Over the years, Don Valentine (founder of Sequoia Capital) has had quite a few memorable quotes. He was the original investor behind successes like Apple, Cisco, EA and Oracle and is known to never mince words. After coming across one of his quotes the other day, I used Google to chase down an array of others as listed below:
"The trouble with the first time entrepreneur is that he doesn’t know
what he doesn’t know. After a failure he does know what he doesn’t know
and can beat the hell out of people who still have to learn."
"That’s easy. I just follow Moore’s Law and make a few guesses about its consequences." (on his success investing in semiconductor plays)
"I got to Silicon Valley in 1959. Nothing is revolutionary; it’s
evolutionary. Look the sequence of Intel microprocessors. It’s all
predictable. The nature of silicon and software and storage go hand in
hand. In the case of software, you just have to be more clever about
the nature of the application. So all these things kind of tick along,
feeding off each other"
“All companies that go out of business do so for the same reason – they run out of money.”
"Why did you
send me this renegade from the human race?" (comment after meeting Steve Jobs)
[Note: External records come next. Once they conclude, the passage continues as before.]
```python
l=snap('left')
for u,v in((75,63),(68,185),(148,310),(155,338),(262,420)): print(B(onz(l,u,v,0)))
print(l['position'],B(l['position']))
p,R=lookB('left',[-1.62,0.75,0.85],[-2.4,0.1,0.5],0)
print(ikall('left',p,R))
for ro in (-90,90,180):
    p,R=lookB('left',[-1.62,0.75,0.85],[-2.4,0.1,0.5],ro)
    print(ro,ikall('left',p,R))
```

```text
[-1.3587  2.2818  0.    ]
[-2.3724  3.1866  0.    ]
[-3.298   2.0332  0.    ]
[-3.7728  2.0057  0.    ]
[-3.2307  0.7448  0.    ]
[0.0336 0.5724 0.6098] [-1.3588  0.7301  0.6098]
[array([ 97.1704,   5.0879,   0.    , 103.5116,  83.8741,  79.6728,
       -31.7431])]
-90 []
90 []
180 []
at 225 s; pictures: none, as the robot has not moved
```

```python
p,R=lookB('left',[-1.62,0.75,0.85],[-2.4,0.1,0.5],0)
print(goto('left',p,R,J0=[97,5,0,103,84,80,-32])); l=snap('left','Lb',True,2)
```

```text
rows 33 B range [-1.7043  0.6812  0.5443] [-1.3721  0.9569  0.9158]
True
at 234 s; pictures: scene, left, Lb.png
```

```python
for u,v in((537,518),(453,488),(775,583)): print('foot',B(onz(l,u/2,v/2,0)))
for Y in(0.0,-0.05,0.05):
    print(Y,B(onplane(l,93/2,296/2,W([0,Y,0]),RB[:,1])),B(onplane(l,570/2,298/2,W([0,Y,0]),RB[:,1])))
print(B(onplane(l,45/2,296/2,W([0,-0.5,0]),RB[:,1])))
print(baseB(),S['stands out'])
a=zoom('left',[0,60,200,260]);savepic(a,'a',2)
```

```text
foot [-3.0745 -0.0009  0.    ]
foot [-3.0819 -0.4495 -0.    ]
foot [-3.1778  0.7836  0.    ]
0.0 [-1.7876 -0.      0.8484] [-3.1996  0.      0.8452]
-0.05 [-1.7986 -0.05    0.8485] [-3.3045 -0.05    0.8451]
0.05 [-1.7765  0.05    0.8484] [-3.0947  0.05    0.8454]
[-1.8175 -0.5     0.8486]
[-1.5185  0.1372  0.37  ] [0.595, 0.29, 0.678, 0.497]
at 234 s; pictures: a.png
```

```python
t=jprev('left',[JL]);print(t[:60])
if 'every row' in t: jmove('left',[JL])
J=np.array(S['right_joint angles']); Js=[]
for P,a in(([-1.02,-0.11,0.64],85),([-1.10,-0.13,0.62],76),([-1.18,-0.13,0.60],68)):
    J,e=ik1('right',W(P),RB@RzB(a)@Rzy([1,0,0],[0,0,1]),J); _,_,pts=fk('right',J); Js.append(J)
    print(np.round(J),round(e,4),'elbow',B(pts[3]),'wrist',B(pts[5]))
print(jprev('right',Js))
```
"Great markets make great companies."
"I like opportunities that are addressing markets so big that even the management team can’t get in its way."
“In
30 years we haven’t convinced ourselves to set up a presence in Boston.
It’s a very difficult business to be good at consistently over a long
period of time, and it requires a lot of thoughtful and integrated
decision-making….”We make enough mistakes on investments we make here
(in Silicon Valley), that we’re not comfortable we can (be successful)
3,000 miles away, never mind 8,000 miles away.”
"I am 100% behind my CEOs right up till the day I fire them."
"The world of technology thrives best when individuals are left alone to be different, creative, and disobedient."
"One of my jobs as a board member has been to counsel management to avoid distraction and to execute with constructive paranoia."
“I’ve always been mystified by the
critically important disc drive industry, without which the PC is a
useless device. You have to be brilliant in electronics, you have to be
brilliant in magnetics and you have to be brilliant in mechanics to get
all that memory capacity in a very little place and do it for next to
nothing. That market has never been rewarded financially for its
brilliance."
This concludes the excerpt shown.